Global economy faces a tightrope walk to recovery: OECD
The COVID-19 pandemic has triggered the most severe recession in nearly a century and is causing enormous damage to people’s health, jobs and well-being, according to the OECD’s latest Economic Outlook. The OECD report says government support to help people and business in the hard-hit sectors will need to evolve but to remain substantial.
With little prospect of a vaccine becoming widely available this year, and faced with unprecedented uncertainty, the OECD has taken the unusual step of presenting two equally likely scenarios – one in which the virus is brought under control, and one in which a second global outbreak hits before the end of 2020.
If a second outbreak occurs triggering a return to lockdowns, world economic output is forecast to plummet 7.6 per cent this year, before climbing back 2.8 per cent in 2021. At its peak, unemployment in the OECD economies would be more than double the rate prior to the outbreaks, with little recovery in jobs next year.
If a second wave of infections is avoided, global economic activity is expected to fall by 6 per cent in 2020 and OECD unemployment to climb to 9.2 per cent from 5.4 per cent in 2019.
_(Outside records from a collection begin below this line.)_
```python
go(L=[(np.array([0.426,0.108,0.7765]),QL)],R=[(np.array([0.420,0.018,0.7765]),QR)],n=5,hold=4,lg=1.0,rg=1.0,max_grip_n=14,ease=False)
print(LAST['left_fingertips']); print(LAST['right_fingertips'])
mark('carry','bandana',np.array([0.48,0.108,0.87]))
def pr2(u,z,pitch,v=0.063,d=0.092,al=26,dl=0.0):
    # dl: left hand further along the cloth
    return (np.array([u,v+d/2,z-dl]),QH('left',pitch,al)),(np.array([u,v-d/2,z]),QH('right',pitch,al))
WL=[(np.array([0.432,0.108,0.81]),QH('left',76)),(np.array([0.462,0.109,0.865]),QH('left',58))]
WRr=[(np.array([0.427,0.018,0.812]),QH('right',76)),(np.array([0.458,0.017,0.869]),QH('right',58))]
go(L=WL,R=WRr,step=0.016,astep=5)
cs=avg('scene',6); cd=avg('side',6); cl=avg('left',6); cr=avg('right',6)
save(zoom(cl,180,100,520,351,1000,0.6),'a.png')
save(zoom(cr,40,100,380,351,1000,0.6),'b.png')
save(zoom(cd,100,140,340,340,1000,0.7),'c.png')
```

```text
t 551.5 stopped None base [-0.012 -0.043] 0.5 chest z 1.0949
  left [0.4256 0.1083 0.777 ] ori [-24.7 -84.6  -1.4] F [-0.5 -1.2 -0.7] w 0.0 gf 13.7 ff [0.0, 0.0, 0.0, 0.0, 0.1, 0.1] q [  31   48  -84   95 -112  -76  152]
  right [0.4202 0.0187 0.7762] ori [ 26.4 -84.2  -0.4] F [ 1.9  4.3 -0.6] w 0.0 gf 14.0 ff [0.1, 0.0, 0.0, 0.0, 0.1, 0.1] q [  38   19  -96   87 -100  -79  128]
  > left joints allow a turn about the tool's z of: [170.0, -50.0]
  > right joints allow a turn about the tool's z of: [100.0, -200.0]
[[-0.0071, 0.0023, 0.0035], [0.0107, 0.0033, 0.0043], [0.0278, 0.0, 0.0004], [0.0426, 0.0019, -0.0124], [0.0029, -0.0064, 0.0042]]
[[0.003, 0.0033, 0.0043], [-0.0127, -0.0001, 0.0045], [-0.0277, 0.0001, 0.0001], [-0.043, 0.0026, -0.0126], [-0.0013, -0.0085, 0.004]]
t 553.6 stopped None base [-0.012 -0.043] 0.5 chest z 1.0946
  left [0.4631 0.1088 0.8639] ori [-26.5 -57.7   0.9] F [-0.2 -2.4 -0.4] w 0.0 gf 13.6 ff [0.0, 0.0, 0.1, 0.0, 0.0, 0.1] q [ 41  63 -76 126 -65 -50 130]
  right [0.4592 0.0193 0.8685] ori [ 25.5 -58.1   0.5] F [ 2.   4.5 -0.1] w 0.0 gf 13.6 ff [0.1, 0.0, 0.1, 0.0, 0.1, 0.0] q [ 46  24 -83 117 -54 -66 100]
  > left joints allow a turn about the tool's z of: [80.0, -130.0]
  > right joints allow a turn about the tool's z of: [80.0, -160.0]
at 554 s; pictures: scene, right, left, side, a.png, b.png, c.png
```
The economic impact of strict and relatively lengthy lockdowns in Europe will be particularly harsh. Euro area GDP is expected to plunge by 11.5 per cent this year if a second wave breaks out, and by over 9 per cent even if a second hit is avoided, while GDP in the United States will take a hit of 8.5 per cent and 7.3 per cent respectively, and Japan 7.3 per cent and 6 per cent.
Emerging economies such as Brazil, Russia and South Africa, meanwhile, face particular challenges of strained health systems, adding to the difficulties caused by a collapse in commodity prices, and their economies plunging by 9.1 per cent, 10 per cent, and 8.2 per cent respectively in case of a double hit scenario, and 7.4 per cent, 8 per cent and 7.5 per cent in case of a single hit.
China’s and India’s GDPs will be relatively less affected, with a decrease of 3.7 per cent and 7.3 per cent respectively in case of a double hit and 2.6 per cent and 3.7 per cent in case of a single hit.
In both scenarios, the recovery, after an initial, rapid resumption of activity, will take a long time to bring output back to pre-pandemic levels, and the crisis will leave long-lasting scars—a fall in living standards, high unemployment and weak investment. Job losses in the most affected sectors, such as tourism, hospitality and entertainment, will particularly hit low-skilled, young, and informal workers.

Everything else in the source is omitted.